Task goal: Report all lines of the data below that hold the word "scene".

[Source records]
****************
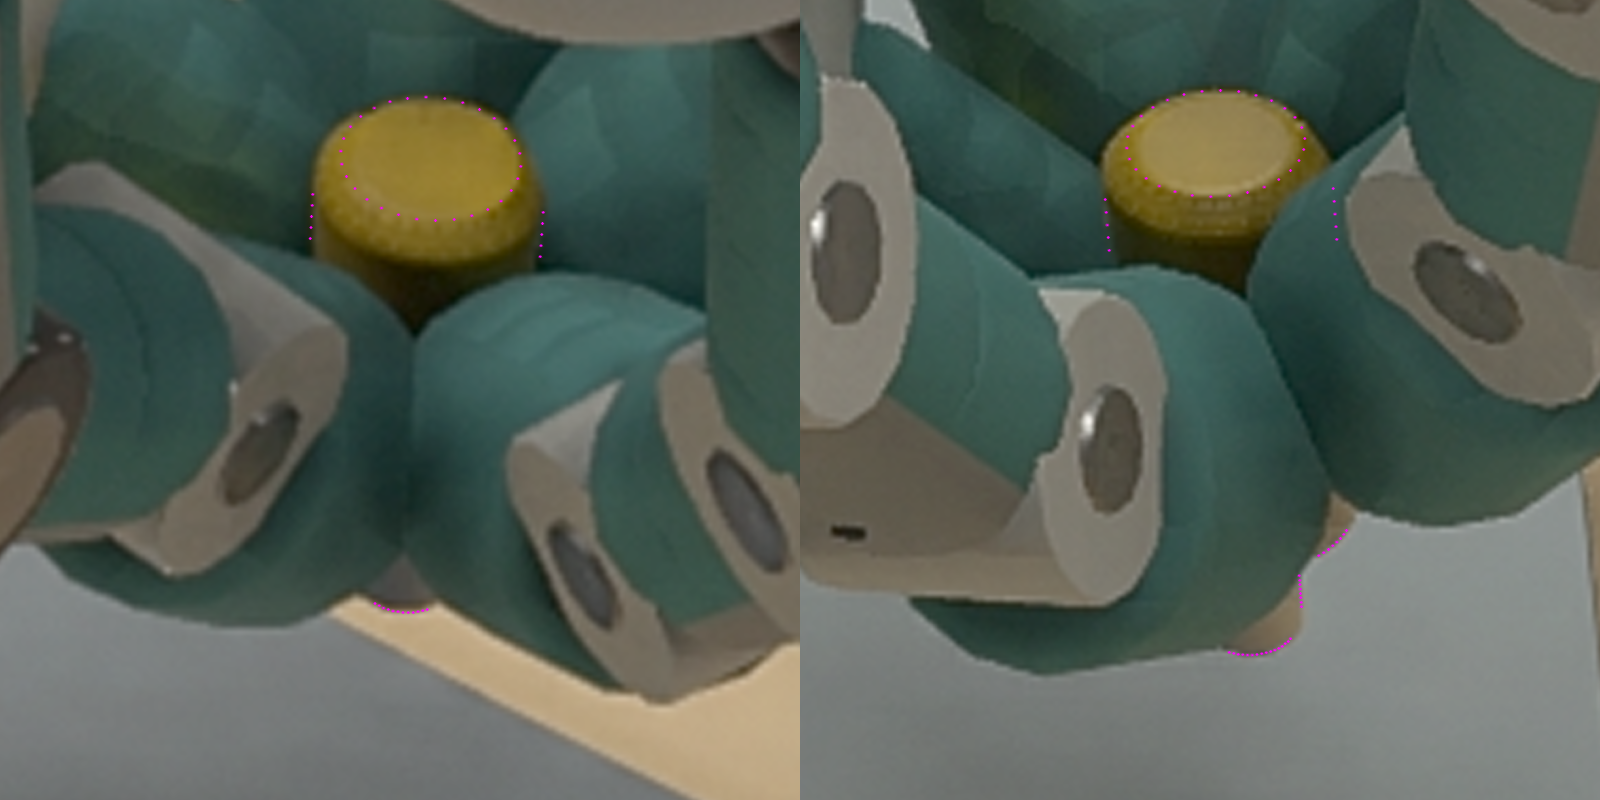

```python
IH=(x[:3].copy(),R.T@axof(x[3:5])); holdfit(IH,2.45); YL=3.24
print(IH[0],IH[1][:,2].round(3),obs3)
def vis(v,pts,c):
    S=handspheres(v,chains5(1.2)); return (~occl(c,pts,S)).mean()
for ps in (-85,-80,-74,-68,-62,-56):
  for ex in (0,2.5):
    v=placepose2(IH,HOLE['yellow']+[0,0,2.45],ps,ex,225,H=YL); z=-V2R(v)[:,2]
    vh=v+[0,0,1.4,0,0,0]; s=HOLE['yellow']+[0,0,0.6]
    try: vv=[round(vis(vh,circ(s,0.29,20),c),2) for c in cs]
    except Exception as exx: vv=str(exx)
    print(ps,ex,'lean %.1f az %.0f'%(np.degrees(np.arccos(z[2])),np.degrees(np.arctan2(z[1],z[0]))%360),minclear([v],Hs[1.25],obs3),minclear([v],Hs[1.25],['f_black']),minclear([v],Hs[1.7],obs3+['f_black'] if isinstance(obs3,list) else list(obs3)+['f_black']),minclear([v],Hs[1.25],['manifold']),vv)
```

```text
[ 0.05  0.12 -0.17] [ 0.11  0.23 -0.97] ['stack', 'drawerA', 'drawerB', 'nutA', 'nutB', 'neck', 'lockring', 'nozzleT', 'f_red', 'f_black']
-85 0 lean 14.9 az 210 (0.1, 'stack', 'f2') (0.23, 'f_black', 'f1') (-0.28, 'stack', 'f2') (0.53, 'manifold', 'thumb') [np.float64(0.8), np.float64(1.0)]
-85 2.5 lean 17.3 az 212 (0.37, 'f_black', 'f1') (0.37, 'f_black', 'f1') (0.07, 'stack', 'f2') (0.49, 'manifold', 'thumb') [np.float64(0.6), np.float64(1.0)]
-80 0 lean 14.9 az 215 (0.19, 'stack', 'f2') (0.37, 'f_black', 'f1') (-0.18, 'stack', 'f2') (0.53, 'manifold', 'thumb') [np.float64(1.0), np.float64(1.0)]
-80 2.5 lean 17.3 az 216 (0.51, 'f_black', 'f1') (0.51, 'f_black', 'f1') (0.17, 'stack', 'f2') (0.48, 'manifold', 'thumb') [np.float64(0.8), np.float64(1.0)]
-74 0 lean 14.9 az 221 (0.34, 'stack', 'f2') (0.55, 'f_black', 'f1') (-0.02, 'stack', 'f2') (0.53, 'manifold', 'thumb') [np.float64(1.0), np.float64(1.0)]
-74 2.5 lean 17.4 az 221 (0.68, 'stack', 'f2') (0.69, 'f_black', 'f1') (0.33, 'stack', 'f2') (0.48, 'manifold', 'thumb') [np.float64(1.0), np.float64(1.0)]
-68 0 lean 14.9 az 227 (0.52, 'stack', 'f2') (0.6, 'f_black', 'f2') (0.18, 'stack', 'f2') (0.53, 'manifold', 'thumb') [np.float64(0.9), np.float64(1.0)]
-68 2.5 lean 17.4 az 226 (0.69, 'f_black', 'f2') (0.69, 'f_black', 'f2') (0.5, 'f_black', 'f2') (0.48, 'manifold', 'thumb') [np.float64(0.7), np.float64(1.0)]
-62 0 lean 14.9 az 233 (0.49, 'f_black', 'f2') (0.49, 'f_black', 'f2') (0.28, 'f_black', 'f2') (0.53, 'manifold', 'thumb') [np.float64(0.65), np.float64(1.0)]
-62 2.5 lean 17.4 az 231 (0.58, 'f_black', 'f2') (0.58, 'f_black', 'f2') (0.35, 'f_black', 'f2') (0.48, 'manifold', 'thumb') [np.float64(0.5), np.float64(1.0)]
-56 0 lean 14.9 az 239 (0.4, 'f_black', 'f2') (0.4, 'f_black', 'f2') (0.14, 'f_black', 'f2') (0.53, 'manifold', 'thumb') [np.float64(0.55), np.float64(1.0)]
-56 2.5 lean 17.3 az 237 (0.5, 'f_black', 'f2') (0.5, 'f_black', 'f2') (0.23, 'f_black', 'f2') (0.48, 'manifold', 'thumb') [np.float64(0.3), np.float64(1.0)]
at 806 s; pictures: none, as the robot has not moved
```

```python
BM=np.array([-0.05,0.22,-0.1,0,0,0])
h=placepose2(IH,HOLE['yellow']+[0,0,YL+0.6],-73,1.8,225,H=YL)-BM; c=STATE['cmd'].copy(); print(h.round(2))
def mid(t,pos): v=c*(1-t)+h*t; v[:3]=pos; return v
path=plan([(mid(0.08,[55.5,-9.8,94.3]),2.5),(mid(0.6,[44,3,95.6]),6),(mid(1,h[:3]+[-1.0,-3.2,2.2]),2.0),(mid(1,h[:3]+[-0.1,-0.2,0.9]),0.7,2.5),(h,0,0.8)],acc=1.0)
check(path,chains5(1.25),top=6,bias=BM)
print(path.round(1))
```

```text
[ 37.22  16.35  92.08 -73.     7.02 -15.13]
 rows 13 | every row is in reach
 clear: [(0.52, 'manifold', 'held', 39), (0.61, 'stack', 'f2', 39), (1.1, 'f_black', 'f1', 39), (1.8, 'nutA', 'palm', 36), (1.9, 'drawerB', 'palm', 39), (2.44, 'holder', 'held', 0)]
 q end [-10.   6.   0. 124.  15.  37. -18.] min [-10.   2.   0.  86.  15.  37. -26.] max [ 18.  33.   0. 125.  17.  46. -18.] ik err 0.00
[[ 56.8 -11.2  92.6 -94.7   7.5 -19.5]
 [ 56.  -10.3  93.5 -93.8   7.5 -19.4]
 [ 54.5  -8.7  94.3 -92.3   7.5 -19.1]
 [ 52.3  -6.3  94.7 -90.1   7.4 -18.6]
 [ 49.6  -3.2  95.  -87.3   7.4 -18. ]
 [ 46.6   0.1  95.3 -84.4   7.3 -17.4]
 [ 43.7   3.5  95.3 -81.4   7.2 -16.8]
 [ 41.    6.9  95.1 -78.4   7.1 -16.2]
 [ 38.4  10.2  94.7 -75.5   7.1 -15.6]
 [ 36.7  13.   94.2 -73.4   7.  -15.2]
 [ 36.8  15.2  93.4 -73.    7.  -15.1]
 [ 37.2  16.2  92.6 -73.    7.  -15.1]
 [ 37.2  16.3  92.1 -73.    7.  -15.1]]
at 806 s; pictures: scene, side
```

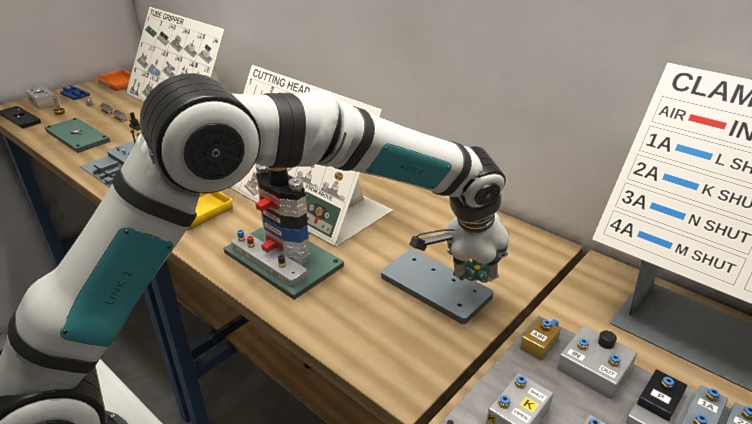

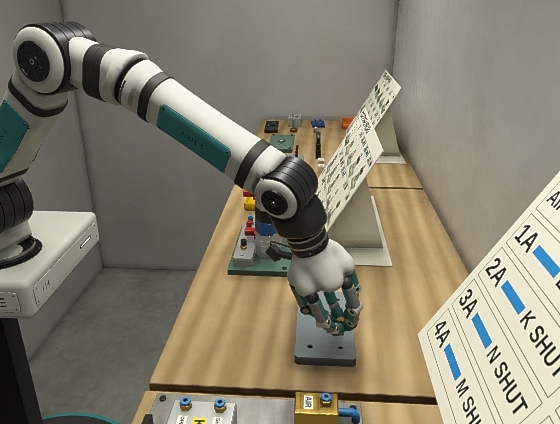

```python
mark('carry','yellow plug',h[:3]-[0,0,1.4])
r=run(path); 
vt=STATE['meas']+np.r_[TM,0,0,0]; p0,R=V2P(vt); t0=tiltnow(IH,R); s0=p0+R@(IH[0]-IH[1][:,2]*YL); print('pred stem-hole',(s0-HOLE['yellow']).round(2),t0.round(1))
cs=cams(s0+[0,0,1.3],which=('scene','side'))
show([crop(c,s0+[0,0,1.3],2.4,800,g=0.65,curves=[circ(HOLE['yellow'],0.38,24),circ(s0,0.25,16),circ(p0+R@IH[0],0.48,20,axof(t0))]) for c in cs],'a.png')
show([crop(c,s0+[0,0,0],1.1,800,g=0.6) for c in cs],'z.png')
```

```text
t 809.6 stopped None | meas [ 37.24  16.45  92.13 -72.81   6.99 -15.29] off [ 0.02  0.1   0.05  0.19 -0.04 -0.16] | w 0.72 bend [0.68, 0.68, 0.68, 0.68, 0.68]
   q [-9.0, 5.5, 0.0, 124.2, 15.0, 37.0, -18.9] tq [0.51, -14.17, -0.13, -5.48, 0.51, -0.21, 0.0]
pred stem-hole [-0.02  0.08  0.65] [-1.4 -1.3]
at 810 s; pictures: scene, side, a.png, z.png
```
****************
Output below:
at 806 s; pictures: scene, side
cs=cams(s0+[0,0,1.3],which=('scene','side'))
at 810 s; pictures: scene, side, a.png, z.png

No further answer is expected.